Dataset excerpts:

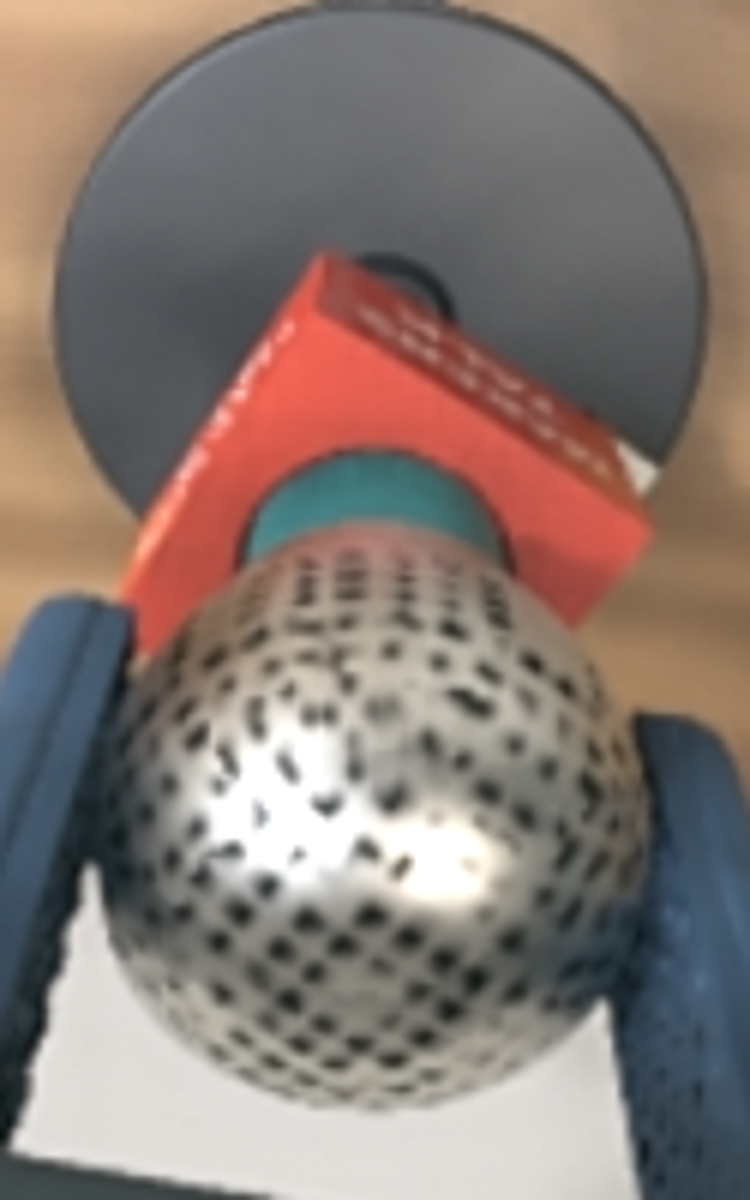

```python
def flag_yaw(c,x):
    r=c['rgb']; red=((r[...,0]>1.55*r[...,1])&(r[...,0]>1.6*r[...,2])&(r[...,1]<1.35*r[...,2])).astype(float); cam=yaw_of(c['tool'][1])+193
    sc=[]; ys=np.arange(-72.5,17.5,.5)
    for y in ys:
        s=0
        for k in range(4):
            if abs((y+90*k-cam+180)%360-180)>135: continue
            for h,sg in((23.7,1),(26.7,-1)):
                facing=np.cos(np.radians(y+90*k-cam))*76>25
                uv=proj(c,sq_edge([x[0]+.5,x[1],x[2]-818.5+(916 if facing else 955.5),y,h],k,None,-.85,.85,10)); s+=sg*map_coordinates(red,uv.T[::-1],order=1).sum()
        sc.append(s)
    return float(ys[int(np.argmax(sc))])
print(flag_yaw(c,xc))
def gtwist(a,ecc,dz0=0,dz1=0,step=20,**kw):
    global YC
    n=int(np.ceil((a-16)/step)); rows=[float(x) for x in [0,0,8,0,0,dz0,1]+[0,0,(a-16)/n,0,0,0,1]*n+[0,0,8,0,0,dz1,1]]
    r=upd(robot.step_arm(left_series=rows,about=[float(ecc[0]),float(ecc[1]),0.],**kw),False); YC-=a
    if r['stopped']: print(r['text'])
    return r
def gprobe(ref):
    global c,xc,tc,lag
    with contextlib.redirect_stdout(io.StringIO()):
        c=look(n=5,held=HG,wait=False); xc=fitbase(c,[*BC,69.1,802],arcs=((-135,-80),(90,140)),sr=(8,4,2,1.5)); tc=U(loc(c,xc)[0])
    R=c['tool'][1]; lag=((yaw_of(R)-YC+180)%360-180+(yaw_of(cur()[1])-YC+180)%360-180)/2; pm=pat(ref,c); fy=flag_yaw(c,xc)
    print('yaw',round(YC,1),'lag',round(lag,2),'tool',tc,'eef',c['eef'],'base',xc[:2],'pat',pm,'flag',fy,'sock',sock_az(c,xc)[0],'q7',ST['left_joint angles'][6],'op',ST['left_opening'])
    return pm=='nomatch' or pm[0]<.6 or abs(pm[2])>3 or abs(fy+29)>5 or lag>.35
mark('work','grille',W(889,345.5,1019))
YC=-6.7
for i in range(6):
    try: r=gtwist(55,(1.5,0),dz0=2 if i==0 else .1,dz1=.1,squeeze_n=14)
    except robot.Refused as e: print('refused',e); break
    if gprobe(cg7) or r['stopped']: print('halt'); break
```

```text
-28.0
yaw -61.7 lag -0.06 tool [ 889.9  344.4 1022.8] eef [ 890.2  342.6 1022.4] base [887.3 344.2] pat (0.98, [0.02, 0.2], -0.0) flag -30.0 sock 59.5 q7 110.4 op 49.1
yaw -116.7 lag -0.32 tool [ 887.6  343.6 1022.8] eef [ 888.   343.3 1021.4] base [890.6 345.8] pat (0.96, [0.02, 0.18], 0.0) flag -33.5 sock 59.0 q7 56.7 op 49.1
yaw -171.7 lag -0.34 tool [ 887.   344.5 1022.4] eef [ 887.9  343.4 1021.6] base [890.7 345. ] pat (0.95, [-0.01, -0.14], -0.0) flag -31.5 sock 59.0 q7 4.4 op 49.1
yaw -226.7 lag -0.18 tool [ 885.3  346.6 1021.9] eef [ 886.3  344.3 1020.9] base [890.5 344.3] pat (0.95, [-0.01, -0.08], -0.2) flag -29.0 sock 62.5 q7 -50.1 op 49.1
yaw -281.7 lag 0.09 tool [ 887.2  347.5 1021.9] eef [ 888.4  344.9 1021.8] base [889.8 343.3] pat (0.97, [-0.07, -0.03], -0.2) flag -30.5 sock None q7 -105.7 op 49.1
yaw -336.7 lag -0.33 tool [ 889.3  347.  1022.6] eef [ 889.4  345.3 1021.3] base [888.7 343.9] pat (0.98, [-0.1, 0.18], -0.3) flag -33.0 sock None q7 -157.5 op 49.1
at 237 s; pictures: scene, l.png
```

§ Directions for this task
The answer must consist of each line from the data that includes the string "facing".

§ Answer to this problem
                facing=np.cos(np.radians(y+90*k-cam))*76>25
                uv=proj(c,sq_edge([x[0]+.5,x[1],x[2]-818.5+(916 if facing else 955.5),y,h],k,None,-.85,.85,10)); s+=sg*map_coordinates(red,uv.T[::-1],order=1).sum()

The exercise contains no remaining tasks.